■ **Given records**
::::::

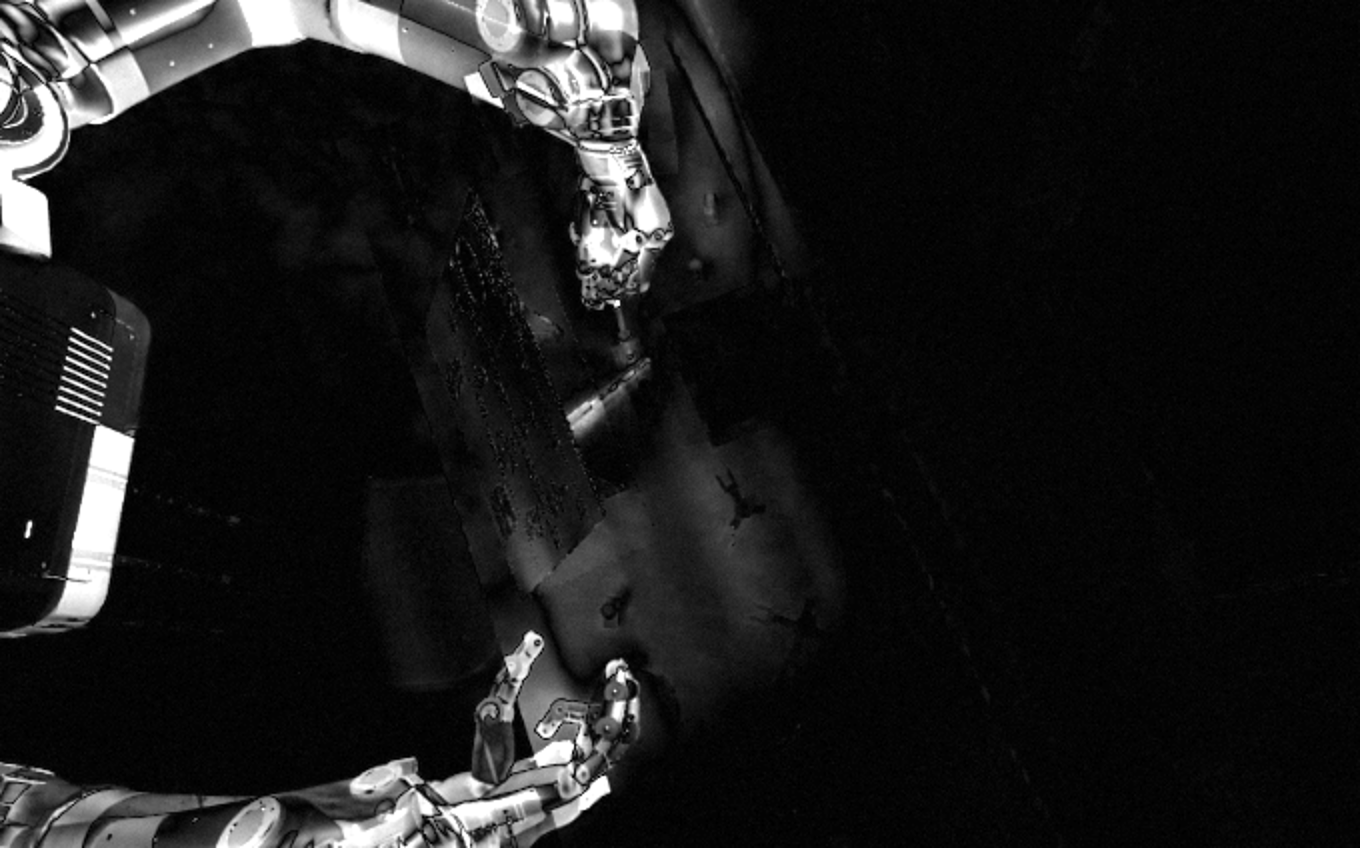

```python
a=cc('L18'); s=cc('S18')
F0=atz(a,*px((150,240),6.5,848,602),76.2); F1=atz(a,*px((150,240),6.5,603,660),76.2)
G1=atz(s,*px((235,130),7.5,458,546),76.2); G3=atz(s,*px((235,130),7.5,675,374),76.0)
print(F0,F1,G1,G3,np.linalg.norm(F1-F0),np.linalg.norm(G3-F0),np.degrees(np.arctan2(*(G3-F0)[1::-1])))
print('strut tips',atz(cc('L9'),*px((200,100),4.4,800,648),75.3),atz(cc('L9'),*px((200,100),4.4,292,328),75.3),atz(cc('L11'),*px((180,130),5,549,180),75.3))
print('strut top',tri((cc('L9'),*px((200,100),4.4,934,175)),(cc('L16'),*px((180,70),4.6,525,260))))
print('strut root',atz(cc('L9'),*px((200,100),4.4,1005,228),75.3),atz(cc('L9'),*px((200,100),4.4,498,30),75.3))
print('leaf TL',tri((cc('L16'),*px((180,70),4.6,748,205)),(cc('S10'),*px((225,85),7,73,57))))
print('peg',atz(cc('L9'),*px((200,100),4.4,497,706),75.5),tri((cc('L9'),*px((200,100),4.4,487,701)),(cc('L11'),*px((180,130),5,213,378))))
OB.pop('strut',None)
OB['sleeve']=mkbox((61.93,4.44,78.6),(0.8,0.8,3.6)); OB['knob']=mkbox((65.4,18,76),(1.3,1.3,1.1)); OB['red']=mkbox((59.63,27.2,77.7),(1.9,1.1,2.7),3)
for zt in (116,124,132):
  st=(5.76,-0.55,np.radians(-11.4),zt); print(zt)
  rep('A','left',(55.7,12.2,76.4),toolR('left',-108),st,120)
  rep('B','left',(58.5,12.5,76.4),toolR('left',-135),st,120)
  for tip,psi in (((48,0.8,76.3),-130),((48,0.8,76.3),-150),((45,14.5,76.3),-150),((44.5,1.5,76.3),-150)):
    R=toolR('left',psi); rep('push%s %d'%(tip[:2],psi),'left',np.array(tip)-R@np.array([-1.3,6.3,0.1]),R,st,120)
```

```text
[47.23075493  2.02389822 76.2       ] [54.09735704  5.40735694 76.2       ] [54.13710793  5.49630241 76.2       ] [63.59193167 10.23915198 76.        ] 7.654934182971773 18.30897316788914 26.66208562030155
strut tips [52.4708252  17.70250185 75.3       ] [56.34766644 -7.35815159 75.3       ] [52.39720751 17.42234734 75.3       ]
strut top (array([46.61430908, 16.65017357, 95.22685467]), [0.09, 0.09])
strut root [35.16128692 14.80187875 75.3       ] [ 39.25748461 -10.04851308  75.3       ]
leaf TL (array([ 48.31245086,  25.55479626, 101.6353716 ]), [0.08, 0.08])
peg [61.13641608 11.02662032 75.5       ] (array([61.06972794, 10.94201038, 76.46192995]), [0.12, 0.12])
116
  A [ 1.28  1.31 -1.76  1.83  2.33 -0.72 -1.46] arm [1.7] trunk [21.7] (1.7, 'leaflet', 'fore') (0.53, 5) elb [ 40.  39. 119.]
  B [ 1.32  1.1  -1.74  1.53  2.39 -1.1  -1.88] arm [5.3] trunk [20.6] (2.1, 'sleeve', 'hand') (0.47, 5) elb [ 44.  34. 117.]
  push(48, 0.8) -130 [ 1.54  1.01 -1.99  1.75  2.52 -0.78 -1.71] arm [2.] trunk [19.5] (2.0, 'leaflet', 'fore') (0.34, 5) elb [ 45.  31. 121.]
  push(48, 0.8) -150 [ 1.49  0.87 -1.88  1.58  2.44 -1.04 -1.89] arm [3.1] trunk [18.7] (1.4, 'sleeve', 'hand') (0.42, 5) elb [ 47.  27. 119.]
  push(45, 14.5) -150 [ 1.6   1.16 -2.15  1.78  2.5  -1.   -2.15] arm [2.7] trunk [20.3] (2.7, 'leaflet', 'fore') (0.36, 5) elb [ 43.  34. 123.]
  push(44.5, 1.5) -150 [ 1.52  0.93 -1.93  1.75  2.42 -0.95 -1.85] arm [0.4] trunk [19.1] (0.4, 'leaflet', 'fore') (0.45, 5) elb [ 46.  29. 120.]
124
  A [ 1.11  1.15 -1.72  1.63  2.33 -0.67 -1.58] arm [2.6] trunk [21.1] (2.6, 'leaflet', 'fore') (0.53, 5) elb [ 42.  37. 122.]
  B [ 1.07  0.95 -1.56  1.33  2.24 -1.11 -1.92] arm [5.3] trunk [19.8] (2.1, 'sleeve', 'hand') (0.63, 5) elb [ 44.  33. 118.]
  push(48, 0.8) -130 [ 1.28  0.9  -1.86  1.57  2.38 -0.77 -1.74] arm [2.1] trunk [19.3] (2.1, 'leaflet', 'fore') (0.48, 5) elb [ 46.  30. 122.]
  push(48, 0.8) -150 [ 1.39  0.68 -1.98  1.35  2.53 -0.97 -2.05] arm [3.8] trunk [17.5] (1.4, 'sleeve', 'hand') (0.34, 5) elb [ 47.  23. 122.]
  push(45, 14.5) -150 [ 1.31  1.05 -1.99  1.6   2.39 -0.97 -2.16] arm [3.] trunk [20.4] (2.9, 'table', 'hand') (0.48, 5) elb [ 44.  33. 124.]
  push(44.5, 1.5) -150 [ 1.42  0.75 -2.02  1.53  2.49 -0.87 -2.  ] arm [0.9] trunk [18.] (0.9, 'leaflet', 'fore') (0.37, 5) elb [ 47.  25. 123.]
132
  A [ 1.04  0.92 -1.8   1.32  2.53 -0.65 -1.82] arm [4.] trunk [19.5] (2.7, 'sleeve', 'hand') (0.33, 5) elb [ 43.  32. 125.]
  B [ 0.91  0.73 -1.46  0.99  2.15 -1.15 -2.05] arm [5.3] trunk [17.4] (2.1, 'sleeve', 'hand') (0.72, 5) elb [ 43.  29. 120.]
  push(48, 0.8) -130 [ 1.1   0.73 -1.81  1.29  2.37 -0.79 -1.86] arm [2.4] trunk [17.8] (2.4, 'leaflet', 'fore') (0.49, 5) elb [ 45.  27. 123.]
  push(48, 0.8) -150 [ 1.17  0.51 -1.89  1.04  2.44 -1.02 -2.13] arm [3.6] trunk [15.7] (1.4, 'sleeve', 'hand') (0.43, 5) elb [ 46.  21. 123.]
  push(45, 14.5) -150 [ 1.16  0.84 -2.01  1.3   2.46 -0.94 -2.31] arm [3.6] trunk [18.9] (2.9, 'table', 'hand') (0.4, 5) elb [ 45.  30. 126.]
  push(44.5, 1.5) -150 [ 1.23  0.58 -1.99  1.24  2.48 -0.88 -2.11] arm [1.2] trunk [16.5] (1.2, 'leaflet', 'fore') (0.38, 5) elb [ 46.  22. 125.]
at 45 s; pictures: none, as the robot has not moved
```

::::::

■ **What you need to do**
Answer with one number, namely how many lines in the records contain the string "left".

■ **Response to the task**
3